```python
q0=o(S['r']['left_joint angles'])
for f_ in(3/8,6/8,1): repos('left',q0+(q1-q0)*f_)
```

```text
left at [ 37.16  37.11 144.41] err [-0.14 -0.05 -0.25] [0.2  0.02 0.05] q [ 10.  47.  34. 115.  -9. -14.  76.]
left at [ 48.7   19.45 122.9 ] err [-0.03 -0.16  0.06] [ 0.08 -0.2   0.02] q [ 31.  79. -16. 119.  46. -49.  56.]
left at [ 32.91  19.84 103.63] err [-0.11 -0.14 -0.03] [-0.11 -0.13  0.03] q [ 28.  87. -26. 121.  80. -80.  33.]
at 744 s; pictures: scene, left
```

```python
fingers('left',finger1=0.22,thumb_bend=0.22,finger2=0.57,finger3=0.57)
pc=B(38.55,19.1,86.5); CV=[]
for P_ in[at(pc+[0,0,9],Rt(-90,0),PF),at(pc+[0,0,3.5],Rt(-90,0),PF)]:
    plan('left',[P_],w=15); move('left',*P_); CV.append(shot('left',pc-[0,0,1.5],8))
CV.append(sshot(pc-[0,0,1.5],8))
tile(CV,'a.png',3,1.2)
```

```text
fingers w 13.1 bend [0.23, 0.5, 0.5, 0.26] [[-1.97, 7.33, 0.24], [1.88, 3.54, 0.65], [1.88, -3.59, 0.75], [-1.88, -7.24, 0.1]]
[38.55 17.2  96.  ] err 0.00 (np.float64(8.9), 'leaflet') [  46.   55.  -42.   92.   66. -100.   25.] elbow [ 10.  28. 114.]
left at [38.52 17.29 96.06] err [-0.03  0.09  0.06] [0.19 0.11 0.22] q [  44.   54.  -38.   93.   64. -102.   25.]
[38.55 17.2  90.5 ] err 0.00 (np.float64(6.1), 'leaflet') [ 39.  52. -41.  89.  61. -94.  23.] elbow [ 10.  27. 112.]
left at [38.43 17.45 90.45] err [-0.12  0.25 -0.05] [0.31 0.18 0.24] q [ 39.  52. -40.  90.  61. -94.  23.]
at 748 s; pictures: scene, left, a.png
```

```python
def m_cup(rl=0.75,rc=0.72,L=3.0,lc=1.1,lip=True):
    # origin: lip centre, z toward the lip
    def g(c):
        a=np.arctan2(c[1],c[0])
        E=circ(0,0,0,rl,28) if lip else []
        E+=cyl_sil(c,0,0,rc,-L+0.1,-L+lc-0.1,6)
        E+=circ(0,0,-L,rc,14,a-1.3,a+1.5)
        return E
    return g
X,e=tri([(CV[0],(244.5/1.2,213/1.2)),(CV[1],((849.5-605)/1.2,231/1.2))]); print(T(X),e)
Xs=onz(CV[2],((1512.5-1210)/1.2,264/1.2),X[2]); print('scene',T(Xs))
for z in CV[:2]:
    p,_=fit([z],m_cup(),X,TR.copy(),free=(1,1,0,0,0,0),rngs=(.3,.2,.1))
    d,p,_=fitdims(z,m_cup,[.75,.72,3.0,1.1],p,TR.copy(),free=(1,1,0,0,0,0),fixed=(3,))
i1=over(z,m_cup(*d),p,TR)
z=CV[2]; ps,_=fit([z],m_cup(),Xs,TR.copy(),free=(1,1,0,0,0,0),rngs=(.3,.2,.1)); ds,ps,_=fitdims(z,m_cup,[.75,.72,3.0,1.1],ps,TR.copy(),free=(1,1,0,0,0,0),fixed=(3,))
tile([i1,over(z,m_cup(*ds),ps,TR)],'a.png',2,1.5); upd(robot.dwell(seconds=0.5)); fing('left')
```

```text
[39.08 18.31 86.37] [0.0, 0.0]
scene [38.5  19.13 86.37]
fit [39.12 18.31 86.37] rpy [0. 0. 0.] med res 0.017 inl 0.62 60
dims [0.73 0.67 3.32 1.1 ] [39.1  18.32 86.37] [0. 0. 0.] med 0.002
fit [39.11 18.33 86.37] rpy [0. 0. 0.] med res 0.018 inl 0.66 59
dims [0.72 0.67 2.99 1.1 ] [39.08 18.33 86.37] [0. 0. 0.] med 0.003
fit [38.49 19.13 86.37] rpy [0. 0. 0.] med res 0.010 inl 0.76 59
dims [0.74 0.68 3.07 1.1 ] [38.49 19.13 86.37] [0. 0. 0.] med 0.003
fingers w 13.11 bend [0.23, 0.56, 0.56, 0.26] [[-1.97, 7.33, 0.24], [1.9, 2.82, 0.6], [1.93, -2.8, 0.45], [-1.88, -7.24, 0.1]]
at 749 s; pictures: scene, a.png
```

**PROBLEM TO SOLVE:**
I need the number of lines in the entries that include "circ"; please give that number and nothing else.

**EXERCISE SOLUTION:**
2